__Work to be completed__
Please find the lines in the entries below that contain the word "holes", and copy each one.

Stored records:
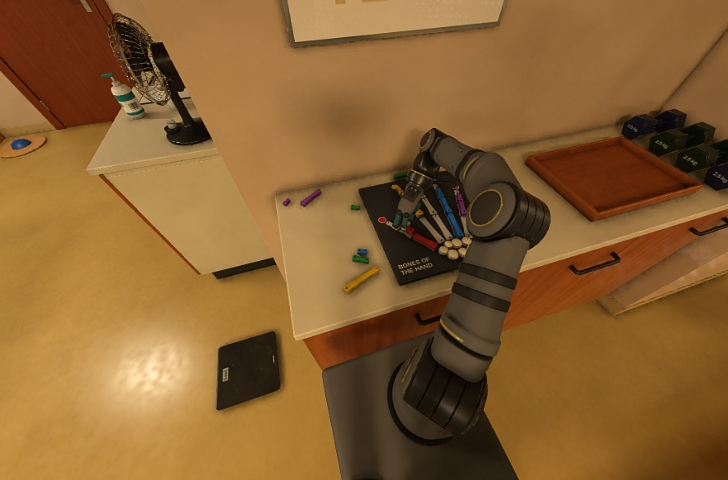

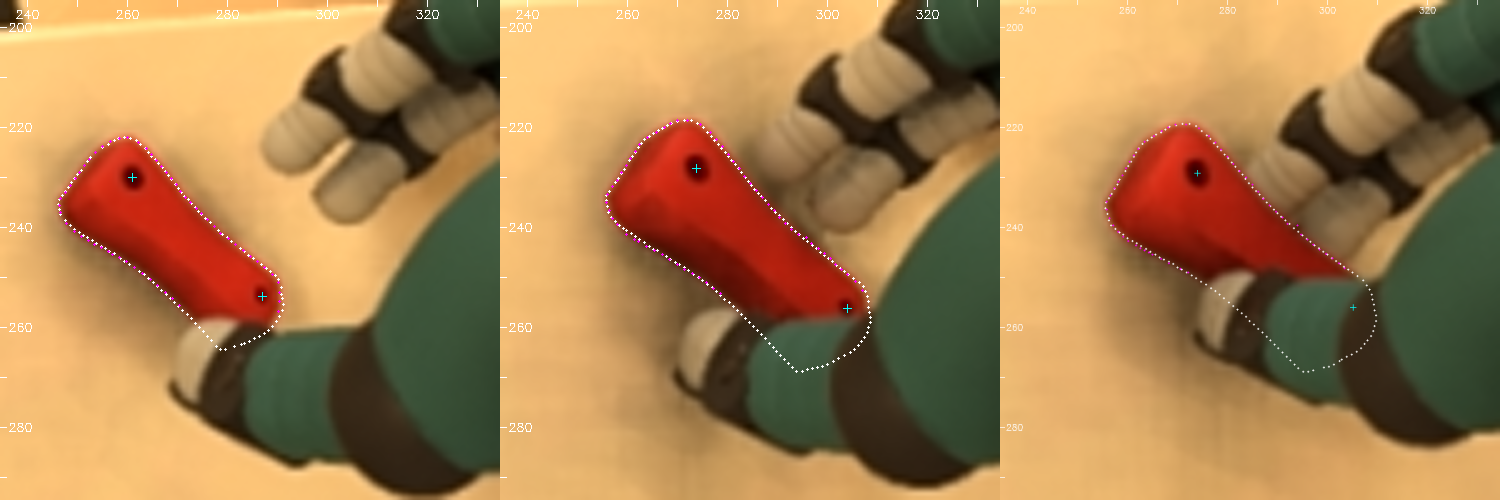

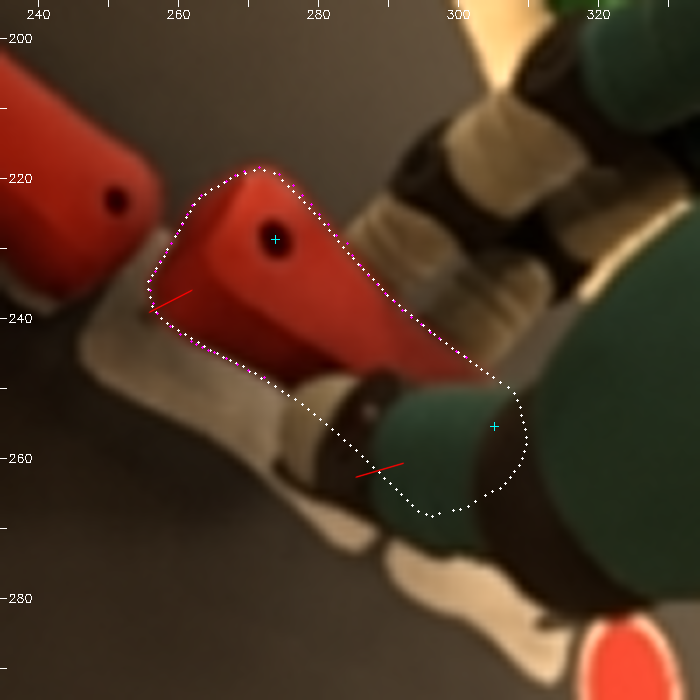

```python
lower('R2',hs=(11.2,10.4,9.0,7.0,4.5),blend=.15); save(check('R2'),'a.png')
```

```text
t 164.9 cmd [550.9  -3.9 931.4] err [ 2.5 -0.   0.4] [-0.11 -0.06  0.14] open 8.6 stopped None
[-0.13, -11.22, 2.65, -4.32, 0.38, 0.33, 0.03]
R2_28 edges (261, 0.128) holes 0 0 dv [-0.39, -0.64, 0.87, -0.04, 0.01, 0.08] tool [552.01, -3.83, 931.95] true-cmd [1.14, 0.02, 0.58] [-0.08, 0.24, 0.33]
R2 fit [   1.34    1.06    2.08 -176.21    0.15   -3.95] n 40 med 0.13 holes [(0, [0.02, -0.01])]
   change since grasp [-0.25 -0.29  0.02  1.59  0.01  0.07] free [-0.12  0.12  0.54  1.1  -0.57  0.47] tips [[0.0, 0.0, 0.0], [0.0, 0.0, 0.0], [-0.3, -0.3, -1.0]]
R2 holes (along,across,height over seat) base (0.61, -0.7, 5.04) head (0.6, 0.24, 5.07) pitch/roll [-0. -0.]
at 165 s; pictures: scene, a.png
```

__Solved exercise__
R2_28 edges (261, 0.128) holes 0 0 dv [-0.39, -0.64, 0.87, -0.04, 0.01, 0.08] tool [552.01, -3.83, 931.95] true-cmd [1.14, 0.02, 0.58] [-0.08, 0.24, 0.33]
R2 fit [   1.34    1.06    2.08 -176.21    0.15   -3.95] n 40 med 0.13 holes [(0, [0.02, -0.01])]
R2 holes (along,across,height over seat) base (0.61, -0.7, 5.04) head (0.6, 0.24, 5.07) pitch/roll [-0. -0.]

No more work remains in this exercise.